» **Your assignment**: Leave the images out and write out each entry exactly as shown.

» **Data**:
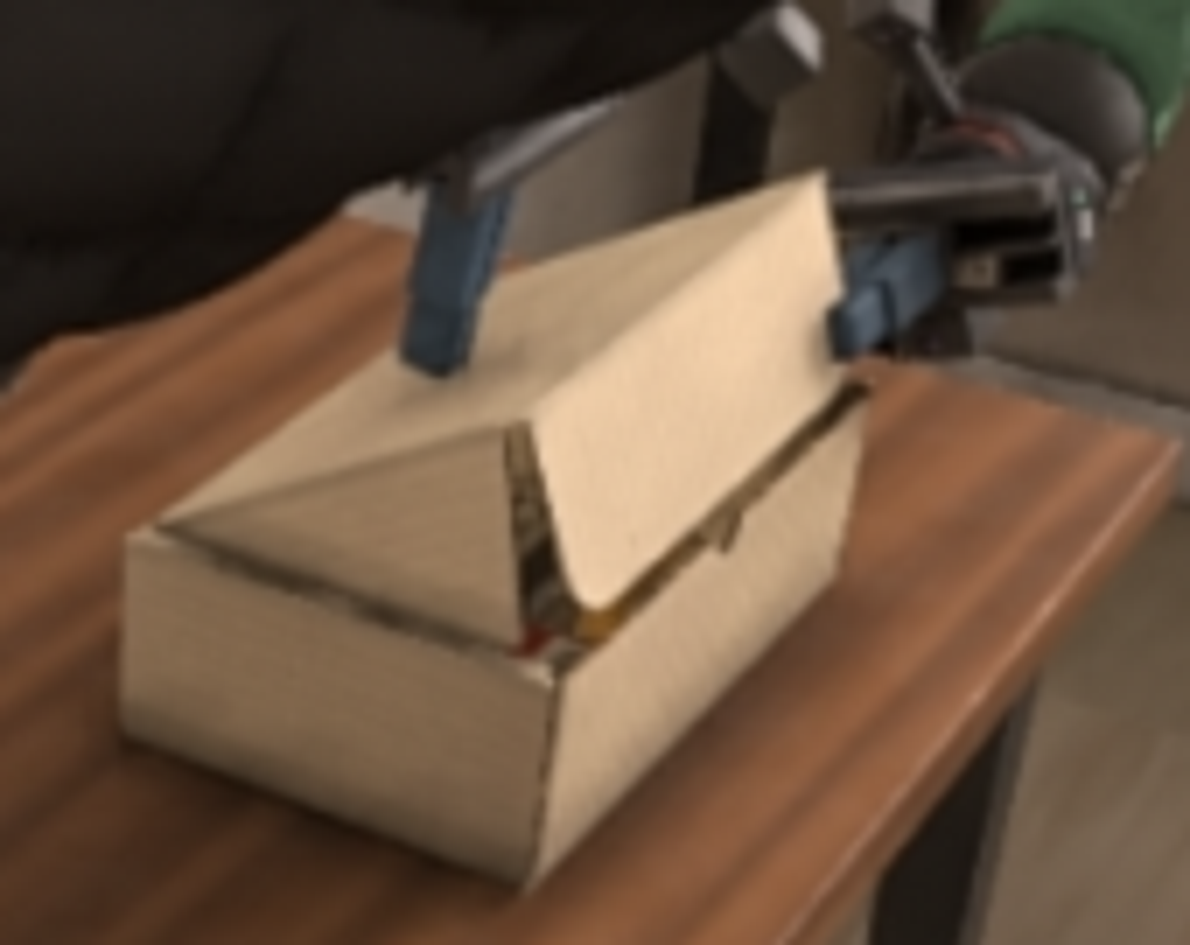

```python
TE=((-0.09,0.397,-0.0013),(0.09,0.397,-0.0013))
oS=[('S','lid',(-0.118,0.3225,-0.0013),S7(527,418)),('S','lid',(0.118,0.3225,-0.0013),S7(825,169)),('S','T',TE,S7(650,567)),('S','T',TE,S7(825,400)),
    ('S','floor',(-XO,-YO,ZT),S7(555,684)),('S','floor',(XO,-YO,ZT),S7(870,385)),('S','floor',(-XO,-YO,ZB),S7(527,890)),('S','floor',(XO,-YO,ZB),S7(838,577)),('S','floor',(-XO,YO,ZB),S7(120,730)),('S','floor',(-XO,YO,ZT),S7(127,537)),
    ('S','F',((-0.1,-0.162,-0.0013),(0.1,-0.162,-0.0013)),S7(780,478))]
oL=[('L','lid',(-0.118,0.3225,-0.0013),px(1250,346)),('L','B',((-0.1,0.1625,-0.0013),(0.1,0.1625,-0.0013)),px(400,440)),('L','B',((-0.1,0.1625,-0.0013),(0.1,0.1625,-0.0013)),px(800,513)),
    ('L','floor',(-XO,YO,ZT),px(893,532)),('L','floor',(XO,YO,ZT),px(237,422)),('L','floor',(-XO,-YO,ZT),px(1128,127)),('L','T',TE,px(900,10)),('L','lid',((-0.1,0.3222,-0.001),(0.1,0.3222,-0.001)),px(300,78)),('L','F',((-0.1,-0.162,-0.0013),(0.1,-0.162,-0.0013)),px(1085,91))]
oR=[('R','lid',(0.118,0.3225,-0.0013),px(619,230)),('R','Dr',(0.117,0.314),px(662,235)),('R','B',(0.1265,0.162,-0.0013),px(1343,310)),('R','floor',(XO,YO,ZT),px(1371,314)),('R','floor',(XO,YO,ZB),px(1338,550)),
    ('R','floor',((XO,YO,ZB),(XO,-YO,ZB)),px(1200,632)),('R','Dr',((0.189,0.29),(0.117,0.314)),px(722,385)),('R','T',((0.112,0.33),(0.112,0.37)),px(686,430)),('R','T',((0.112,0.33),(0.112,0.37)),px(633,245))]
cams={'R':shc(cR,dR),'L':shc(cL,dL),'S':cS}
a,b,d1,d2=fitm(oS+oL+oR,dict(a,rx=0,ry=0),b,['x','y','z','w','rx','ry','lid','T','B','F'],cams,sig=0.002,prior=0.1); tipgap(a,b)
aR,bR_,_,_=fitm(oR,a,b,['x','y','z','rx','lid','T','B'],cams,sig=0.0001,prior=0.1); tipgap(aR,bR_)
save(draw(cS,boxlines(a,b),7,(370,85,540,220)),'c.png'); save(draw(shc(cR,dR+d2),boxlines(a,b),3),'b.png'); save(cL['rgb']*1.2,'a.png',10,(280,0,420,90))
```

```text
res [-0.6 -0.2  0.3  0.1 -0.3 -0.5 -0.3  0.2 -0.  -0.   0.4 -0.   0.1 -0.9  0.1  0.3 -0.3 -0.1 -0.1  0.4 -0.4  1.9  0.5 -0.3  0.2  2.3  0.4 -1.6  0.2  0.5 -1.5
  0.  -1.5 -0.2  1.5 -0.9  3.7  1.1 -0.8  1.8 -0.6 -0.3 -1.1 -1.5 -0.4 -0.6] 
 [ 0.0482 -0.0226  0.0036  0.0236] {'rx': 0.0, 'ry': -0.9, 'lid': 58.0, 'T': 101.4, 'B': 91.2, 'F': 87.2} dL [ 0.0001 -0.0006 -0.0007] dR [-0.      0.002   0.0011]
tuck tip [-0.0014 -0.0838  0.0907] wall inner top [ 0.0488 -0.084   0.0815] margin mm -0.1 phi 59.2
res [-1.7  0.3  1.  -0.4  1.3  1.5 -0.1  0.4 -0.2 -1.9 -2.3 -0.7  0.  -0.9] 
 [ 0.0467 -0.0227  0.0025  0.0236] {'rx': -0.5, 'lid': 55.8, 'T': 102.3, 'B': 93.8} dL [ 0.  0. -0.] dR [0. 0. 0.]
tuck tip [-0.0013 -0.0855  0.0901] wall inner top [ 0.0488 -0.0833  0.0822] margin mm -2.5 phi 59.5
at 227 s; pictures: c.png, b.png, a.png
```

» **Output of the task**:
```python
TE=((-0.09,0.397,-0.0013),(0.09,0.397,-0.0013))
oS=[('S','lid',(-0.118,0.3225,-0.0013),S7(527,418)),('S','lid',(0.118,0.3225,-0.0013),S7(825,169)),('S','T',TE,S7(650,567)),('S','T',TE,S7(825,400)),
    ('S','floor',(-XO,-YO,ZT),S7(555,684)),('S','floor',(XO,-YO,ZT),S7(870,385)),('S','floor',(-XO,-YO,ZB),S7(527,890)),('S','floor',(XO,-YO,ZB),S7(838,577)),('S','floor',(-XO,YO,ZB),S7(120,730)),('S','floor',(-XO,YO,ZT),S7(127,537)),
    ('S','F',((-0.1,-0.162,-0.0013),(0.1,-0.162,-0.0013)),S7(780,478))]
oL=[('L','lid',(-0.118,0.3225,-0.0013),px(1250,346)),('L','B',((-0.1,0.1625,-0.0013),(0.1,0.1625,-0.0013)),px(400,440)),('L','B',((-0.1,0.1625,-0.0013),(0.1,0.1625,-0.0013)),px(800,513)),
    ('L','floor',(-XO,YO,ZT),px(893,532)),('L','floor',(XO,YO,ZT),px(237,422)),('L','floor',(-XO,-YO,ZT),px(1128,127)),('L','T',TE,px(900,10)),('L','lid',((-0.1,0.3222,-0.001),(0.1,0.3222,-0.001)),px(300,78)),('L','F',((-0.1,-0.162,-0.0013),(0.1,-0.162,-0.0013)),px(1085,91))]
oR=[('R','lid',(0.118,0.3225,-0.0013),px(619,230)),('R','Dr',(0.117,0.314),px(662,235)),('R','B',(0.1265,0.162,-0.0013),px(1343,310)),('R','floor',(XO,YO,ZT),px(1371,314)),('R','floor',(XO,YO,ZB),px(1338,550)),
    ('R','floor',((XO,YO,ZB),(XO,-YO,ZB)),px(1200,632)),('R','Dr',((0.189,0.29),(0.117,0.314)),px(722,385)),('R','T',((0.112,0.33),(0.112,0.37)),px(686,430)),('R','T',((0.112,0.33),(0.112,0.37)),px(633,245))]
cams={'R':shc(cR,dR),'L':shc(cL,dL),'S':cS}
a,b,d1,d2=fitm(oS+oL+oR,dict(a,rx=0,ry=0),b,['x','y','z','w','rx','ry','lid','T','B','F'],cams,sig=0.002,prior=0.1); tipgap(a,b)
aR,bR_,_,_=fitm(oR,a,b,['x','y','z','rx','lid','T','B'],cams,sig=0.0001,prior=0.1); tipgap(aR,bR_)
save(draw(cS,boxlines(a,b),7,(370,85,540,220)),'c.png'); save(draw(shc(cR,dR+d2),boxlines(a,b),3),'b.png'); save(cL['rgb']*1.2,'a.png',10,(280,0,420,90))
```

```text
res [-0.6 -0.2  0.3  0.1 -0.3 -0.5 -0.3  0.2 -0.  -0.   0.4 -0.   0.1 -0.9  0.1  0.3 -0.3 -0.1 -0.1  0.4 -0.4  1.9  0.5 -0.3  0.2  2.3  0.4 -1.6  0.2  0.5 -1.5
  0.  -1.5 -0.2  1.5 -0.9  3.7  1.1 -0.8  1.8 -0.6 -0.3 -1.1 -1.5 -0.4 -0.6] 
 [ 0.0482 -0.0226  0.0036  0.0236] {'rx': 0.0, 'ry': -0.9, 'lid': 58.0, 'T': 101.4, 'B': 91.2, 'F': 87.2} dL [ 0.0001 -0.0006 -0.0007] dR [-0.      0.002   0.0011]
tuck tip [-0.0014 -0.0838  0.0907] wall inner top [ 0.0488 -0.084   0.0815] margin mm -0.1 phi 59.2
res [-1.7  0.3  1.  -0.4  1.3  1.5 -0.1  0.4 -0.2 -1.9 -2.3 -0.7  0.  -0.9] 
 [ 0.0467 -0.0227  0.0025  0.0236] {'rx': -0.5, 'lid': 55.8, 'T': 102.3, 'B': 93.8} dL [ 0.  0. -0.] dR [0. 0. 0.]
tuck tip [-0.0013 -0.0855  0.0901] wall inner top [ 0.0488 -0.0833  0.0822] margin mm -2.5 phi 59.5
at 227 s; pictures: c.png, b.png, a.png
```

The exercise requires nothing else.